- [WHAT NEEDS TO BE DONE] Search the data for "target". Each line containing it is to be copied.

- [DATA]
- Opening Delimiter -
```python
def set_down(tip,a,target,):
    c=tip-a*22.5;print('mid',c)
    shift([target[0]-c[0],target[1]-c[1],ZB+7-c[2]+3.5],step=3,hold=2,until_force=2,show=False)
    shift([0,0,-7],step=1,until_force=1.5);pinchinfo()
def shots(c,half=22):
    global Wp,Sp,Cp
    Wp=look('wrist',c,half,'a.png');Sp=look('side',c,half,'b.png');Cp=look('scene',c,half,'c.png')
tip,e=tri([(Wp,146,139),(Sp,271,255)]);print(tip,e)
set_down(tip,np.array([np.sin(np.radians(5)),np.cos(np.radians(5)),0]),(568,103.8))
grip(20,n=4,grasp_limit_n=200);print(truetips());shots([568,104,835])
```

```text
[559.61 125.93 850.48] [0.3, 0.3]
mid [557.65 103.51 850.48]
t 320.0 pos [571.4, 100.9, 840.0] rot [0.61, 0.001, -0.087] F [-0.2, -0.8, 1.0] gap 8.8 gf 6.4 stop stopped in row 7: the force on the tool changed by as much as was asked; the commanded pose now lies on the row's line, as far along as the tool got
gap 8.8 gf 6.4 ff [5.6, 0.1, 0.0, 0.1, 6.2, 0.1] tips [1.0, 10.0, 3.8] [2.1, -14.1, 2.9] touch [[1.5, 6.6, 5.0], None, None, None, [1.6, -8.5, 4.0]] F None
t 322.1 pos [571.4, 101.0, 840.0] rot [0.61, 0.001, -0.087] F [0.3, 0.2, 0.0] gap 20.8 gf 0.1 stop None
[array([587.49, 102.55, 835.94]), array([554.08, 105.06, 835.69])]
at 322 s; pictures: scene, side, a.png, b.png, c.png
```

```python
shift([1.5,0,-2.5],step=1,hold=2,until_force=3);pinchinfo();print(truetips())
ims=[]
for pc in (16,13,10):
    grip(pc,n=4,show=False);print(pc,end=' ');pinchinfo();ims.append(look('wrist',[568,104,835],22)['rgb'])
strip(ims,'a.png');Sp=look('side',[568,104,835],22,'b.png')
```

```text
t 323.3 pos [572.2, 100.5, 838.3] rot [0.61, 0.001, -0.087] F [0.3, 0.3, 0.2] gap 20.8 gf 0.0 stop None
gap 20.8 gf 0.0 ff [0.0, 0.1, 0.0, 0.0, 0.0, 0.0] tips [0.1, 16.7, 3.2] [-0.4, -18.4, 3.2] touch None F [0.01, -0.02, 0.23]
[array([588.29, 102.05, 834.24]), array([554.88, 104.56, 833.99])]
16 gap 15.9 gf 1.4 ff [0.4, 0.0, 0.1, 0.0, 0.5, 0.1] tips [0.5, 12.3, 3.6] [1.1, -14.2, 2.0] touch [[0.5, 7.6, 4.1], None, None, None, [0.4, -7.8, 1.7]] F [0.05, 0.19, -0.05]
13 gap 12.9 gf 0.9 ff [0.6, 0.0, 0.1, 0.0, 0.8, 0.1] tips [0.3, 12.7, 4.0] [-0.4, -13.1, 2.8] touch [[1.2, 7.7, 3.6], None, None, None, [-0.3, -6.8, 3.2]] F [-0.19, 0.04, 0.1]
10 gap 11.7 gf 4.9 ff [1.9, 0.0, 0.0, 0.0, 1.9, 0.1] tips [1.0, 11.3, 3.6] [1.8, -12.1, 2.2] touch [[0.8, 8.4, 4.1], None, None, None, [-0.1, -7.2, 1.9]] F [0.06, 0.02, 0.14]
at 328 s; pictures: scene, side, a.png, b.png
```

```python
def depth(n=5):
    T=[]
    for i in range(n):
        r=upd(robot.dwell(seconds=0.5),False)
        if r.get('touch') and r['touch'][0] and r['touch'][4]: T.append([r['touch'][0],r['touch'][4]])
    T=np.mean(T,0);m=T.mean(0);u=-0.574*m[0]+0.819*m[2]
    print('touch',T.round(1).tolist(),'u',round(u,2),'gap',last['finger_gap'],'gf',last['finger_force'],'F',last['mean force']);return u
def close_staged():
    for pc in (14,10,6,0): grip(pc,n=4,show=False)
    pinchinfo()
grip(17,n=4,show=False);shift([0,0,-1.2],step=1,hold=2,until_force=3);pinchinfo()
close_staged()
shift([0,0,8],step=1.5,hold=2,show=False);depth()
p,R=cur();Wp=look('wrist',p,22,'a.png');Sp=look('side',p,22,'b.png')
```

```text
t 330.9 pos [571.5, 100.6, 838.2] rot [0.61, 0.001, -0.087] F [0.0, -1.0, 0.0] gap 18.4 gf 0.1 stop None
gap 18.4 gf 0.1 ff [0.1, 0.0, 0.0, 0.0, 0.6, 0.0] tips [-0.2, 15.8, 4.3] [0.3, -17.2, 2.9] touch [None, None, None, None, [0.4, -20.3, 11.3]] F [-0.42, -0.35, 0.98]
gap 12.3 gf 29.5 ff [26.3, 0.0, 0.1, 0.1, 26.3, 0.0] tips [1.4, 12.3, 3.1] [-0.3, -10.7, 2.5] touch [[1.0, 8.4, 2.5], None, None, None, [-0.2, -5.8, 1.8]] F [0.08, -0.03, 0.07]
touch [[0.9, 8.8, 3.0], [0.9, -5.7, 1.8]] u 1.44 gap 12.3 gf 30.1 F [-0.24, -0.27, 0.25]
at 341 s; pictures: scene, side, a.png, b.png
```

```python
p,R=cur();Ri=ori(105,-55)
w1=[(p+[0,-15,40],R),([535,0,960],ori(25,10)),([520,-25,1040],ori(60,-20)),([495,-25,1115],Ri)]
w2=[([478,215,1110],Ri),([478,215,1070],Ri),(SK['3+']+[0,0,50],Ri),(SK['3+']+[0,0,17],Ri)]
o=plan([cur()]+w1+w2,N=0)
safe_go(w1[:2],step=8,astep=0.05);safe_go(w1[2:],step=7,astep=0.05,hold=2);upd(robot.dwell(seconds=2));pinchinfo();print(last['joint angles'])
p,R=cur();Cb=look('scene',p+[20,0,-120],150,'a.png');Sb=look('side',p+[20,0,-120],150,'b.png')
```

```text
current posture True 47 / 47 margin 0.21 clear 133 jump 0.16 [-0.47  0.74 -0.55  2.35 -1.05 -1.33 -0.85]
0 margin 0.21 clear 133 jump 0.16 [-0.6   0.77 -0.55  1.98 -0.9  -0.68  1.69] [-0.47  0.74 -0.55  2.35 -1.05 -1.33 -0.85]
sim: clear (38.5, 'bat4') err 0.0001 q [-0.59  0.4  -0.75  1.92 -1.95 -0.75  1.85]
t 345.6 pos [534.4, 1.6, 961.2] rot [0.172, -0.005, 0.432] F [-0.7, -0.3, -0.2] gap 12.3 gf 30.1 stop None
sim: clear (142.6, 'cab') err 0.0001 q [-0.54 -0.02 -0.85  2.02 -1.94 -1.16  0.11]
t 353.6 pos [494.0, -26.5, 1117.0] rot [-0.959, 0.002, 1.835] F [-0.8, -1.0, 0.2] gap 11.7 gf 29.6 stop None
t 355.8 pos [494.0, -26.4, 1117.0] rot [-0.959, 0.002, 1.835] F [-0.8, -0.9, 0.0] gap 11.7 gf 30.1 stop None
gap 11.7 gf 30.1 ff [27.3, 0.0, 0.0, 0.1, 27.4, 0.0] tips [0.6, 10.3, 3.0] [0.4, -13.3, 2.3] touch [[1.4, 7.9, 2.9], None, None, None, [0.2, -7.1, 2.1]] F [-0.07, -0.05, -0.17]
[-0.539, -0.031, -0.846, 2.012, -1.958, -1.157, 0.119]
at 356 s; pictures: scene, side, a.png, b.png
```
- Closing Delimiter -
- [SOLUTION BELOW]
def set_down(tip,a,target,):
    shift([target[0]-c[0],target[1]-c[1],ZB+7-c[2]+3.5],step=3,hold=2,until_force=2,show=False)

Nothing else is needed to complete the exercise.